Can anyone point me in the right direction how to randomly show an image with the right corresponding link?
First, there is a syntax error in your code. All your child arrays are missing a comma:
0 => array(
'image' => 'http://example.com/img/partner1.jpg' // <-- Error
'link' => 'http://www.example1.com'
)
Should be:
0 => array(
'image' => 'http://example.com/img/partner1.jpg', // <-- Fixed
'link' => 'http://www.example1.com'
)
You should use rand() to get an image randomly:
$images = array(
0 => array(
'image' => 'http://example.com/img/partner1.jpg',
'link' => 'http://www.example1.com'
),
1 => array(
'image' => 'http://example.com/img/partner2.jpg',
'link' => 'http://www.example2.com'
),
2 => array(
'image' => 'http://example.com/img/partner3.jpg',
'link' => 'http://www.example3.com'
),
3 => array(
'image' => 'http://example.com/img/partner4.jpg',
'link' => 'http://www.example4.com'
)
);
$total_images = count($images) - 1; // Get total number of images. Deducted one because arrays are zero-based
$random_img = rand(0, $total_images); // Get a random number between 0 and $total_images
echo $images[$random_img]['image'] . '<br />';
echo $images[$random_img]['link'] . '<br />';
there are could be multiple solutions, all of them have positive and negative sides:
Instead of static html file with hard-coded links, you can generate page on fly with php, so in this way you will generate random number for each zone and output html with proper links/images
1.1. You can use iframe to load image and link form php server
If you have to use static html and javascript, you can perform ajax call to php with javascript, which again will fetch image and link and use them to generate html code (document.write or innerHTML)

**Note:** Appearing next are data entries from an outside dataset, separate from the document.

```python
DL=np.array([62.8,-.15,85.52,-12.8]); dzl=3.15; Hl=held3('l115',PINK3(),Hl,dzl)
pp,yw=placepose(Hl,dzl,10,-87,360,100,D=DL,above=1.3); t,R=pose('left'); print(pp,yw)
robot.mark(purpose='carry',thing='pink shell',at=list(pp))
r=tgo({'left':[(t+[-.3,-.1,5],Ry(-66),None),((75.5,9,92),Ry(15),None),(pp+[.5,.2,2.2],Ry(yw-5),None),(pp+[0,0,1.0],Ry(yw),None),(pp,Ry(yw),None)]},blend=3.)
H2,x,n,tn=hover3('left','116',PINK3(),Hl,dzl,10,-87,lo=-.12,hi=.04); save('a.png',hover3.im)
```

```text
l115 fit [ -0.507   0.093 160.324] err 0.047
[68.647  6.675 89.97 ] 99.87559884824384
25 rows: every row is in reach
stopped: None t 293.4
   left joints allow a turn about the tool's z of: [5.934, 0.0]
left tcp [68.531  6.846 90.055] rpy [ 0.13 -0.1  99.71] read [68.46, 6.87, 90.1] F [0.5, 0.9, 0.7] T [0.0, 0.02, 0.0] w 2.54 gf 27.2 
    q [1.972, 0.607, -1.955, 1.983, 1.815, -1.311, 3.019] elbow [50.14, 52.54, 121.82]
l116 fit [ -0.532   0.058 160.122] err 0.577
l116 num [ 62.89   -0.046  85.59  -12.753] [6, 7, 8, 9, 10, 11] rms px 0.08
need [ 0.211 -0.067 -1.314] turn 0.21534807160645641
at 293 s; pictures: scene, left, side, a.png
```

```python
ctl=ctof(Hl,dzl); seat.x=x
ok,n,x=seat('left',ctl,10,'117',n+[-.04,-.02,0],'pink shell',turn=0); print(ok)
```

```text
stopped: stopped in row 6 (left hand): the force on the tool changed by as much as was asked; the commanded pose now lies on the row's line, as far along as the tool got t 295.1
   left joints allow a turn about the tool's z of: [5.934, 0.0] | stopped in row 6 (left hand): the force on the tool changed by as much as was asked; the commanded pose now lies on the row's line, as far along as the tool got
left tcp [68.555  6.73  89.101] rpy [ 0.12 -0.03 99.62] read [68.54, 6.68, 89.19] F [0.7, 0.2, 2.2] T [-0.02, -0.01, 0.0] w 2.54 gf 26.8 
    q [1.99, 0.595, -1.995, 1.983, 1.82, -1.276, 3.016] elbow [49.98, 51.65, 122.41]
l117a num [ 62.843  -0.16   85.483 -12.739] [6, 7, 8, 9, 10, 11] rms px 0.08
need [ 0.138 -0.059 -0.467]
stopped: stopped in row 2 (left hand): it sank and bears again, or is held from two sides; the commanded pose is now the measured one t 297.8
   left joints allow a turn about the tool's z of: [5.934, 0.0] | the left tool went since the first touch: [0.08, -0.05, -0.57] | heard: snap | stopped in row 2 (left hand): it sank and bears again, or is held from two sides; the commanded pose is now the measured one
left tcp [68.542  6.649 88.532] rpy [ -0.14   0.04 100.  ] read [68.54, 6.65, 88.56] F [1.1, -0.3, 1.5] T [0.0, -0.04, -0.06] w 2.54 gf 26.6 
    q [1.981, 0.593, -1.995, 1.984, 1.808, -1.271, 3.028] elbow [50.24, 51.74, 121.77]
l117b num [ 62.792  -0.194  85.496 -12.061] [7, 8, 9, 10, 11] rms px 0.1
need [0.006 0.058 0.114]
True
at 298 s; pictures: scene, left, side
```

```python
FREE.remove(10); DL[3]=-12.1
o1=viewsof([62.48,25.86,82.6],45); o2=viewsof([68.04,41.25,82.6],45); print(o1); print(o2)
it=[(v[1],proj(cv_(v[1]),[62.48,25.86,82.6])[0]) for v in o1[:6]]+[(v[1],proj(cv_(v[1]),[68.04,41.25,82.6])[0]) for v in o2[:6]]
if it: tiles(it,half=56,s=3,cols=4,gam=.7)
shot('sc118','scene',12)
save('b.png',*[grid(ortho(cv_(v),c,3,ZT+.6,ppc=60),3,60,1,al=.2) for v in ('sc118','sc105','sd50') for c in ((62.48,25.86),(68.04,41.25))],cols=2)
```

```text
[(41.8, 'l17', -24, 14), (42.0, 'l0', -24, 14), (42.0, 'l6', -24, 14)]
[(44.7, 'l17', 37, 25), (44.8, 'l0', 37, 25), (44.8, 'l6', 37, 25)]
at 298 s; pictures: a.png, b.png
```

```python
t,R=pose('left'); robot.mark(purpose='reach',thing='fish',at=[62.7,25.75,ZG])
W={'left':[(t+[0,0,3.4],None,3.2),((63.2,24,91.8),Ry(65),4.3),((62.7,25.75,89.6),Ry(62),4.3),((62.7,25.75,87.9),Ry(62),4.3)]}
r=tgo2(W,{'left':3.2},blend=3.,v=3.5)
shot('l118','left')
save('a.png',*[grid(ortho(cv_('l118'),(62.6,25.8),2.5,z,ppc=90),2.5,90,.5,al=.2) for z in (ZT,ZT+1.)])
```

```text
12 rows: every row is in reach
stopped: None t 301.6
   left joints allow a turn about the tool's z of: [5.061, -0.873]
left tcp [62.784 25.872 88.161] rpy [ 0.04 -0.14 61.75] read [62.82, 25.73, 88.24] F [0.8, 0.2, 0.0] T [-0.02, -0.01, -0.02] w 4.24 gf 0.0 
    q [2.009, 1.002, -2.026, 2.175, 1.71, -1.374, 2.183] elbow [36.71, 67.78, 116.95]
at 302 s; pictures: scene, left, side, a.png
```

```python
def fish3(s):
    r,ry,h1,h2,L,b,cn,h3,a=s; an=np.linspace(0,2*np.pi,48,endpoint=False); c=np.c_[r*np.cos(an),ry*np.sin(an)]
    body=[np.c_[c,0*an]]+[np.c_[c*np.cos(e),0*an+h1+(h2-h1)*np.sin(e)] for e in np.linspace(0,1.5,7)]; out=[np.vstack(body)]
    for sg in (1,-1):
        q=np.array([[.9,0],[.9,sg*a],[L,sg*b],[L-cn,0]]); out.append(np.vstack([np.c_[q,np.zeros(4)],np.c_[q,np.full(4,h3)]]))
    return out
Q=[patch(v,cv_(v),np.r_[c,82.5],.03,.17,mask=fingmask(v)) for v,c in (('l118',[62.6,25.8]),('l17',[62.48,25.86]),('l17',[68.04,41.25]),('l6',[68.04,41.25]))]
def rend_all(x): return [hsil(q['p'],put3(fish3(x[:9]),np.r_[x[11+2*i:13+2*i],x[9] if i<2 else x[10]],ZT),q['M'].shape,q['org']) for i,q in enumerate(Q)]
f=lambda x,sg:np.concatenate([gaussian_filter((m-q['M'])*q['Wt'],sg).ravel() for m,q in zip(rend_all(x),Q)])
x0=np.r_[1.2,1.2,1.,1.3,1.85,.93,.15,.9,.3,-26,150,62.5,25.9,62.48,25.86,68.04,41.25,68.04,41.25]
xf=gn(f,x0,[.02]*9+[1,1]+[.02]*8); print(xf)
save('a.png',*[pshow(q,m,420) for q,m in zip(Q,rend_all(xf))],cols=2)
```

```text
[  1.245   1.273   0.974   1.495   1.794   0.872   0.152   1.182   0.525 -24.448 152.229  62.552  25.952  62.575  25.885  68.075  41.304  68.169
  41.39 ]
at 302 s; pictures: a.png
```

You can try to use cookies or session mechanism, in this case in php code you will have branch like if number for zone is not generated yet - generate and store in cookie/session; return link or image for number from cookies/session
To modify your code for #3 you need to replace
$random_index = array_rand($zone);
with something like (writing without actual php, so syntax errors are possible):
$cook = 'zone' . $_GET['zone'];
$random_index = isset($_COOKIE[$cook]) ? $_COOKIE[$cook] : array_rand($zone);
setcookie($cook, $random_index);
note - it is up to you to put proper validation for any variables from GET or COOKIE
In case of e-mail clients - majority of them restrict execution of javascript code and don't store cookies (and from user's perspective is it very good that they do that), anyway you can try something like that:
during e-mail sending generate unique id for each e-mail sent (you can use UUID for that)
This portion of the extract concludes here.